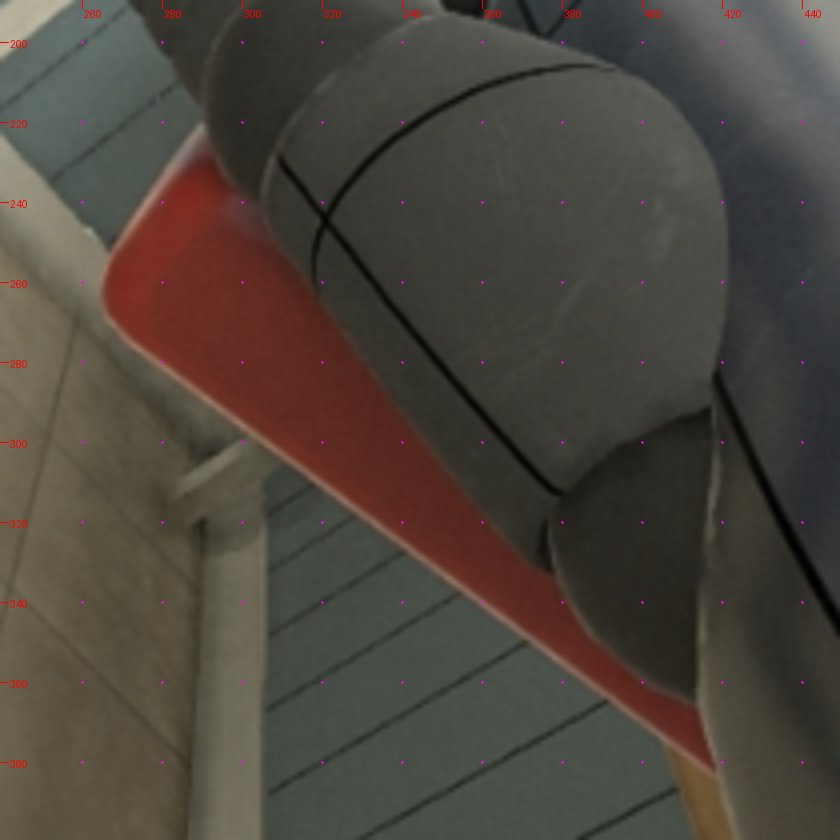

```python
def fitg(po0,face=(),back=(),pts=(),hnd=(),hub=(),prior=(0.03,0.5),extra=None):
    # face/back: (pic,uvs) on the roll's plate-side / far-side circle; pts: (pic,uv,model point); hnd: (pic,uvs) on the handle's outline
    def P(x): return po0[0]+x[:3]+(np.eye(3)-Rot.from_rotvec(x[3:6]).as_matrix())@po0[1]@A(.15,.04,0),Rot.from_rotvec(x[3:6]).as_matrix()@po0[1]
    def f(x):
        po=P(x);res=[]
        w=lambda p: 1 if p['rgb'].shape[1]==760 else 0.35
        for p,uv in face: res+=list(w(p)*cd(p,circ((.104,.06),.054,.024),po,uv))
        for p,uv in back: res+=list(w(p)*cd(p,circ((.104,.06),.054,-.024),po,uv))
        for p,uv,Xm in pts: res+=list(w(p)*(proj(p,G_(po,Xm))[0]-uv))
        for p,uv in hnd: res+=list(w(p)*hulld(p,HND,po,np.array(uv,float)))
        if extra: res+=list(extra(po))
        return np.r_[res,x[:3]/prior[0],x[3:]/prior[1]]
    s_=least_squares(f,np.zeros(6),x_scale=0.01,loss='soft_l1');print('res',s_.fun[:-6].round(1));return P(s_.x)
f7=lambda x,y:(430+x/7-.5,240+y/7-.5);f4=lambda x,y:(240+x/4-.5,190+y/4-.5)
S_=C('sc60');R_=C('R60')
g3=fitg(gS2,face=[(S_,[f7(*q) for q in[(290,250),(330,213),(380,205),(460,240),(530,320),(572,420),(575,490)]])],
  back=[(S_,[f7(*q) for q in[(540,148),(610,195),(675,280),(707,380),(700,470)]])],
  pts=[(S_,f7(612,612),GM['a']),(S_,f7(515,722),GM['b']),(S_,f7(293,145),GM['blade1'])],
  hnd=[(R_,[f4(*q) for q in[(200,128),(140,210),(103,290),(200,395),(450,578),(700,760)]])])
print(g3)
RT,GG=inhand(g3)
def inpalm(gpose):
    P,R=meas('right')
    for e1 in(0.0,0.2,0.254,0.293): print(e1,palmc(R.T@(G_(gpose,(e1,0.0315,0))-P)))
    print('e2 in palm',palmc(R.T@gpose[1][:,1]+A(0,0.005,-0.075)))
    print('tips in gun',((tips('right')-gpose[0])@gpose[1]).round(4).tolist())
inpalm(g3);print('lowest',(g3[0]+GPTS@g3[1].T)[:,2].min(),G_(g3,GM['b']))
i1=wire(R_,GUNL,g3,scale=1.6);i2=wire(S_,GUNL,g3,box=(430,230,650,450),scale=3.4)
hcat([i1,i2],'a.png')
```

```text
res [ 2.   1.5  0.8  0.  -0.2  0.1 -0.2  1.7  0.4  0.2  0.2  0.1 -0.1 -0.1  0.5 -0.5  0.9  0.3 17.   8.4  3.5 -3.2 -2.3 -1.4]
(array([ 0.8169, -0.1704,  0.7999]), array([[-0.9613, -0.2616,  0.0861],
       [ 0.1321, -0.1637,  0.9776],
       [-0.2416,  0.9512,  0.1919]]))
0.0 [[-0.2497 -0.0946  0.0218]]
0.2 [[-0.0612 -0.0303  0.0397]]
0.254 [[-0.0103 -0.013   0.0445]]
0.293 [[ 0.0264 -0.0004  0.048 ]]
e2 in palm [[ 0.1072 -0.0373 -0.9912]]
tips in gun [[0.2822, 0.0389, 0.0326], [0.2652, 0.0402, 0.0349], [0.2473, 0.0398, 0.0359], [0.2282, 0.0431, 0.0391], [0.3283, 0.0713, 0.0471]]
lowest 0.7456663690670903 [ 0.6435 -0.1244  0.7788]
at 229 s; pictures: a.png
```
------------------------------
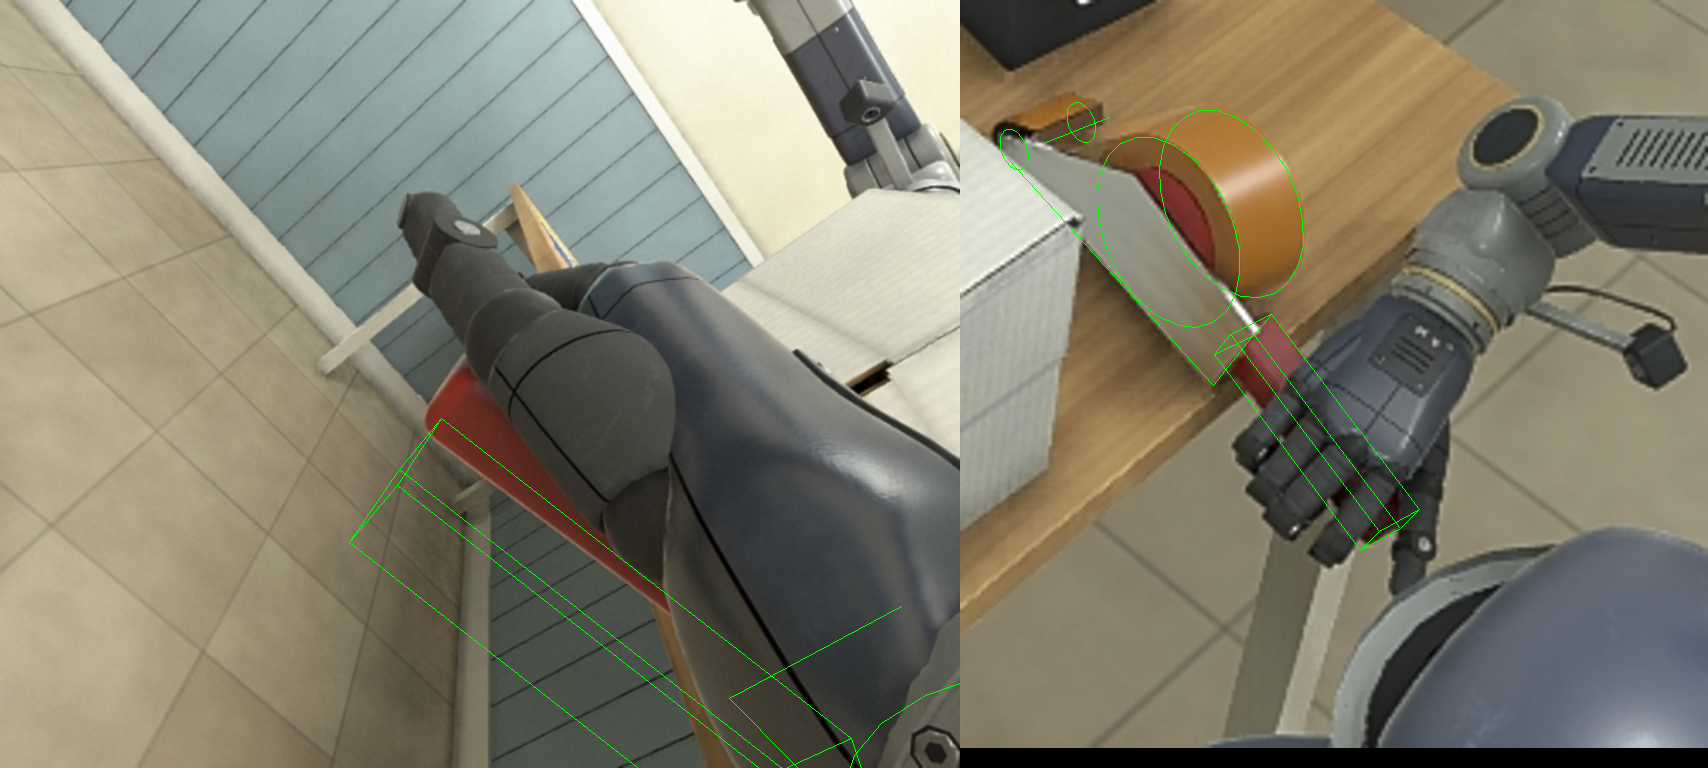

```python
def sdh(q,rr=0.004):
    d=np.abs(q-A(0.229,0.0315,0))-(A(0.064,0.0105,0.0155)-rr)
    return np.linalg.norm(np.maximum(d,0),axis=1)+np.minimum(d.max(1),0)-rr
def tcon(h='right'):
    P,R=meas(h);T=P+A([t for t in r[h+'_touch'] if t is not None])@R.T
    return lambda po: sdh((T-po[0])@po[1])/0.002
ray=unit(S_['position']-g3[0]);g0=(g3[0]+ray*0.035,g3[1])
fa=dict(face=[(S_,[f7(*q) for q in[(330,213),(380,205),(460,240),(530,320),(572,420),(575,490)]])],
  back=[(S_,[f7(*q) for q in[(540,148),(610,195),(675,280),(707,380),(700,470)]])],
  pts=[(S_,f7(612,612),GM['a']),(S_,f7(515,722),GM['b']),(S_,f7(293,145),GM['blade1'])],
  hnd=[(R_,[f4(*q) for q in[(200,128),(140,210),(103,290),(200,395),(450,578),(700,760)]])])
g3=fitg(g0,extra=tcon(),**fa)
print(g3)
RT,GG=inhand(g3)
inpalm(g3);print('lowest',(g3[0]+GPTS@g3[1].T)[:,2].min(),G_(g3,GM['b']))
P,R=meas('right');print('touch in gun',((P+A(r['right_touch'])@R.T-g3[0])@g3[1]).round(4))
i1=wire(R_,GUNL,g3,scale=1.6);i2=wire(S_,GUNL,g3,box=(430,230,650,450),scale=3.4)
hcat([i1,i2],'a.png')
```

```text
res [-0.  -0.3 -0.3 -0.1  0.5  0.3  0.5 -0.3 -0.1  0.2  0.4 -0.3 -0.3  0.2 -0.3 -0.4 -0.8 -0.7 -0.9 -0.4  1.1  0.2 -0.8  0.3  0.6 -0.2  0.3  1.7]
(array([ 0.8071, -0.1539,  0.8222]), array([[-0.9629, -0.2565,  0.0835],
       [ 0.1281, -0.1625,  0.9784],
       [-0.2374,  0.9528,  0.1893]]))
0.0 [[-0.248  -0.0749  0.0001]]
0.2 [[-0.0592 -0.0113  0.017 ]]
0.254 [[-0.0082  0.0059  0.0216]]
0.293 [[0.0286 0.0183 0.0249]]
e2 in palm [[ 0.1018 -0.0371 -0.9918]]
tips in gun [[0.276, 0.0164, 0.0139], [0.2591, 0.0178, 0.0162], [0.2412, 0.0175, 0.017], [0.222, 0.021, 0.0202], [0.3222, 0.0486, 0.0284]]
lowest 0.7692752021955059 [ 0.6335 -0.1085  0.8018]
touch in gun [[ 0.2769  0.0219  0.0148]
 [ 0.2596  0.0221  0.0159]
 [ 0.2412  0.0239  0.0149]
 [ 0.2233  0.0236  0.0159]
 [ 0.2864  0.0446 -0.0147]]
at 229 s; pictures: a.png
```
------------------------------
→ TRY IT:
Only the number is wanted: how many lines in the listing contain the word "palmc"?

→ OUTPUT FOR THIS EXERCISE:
2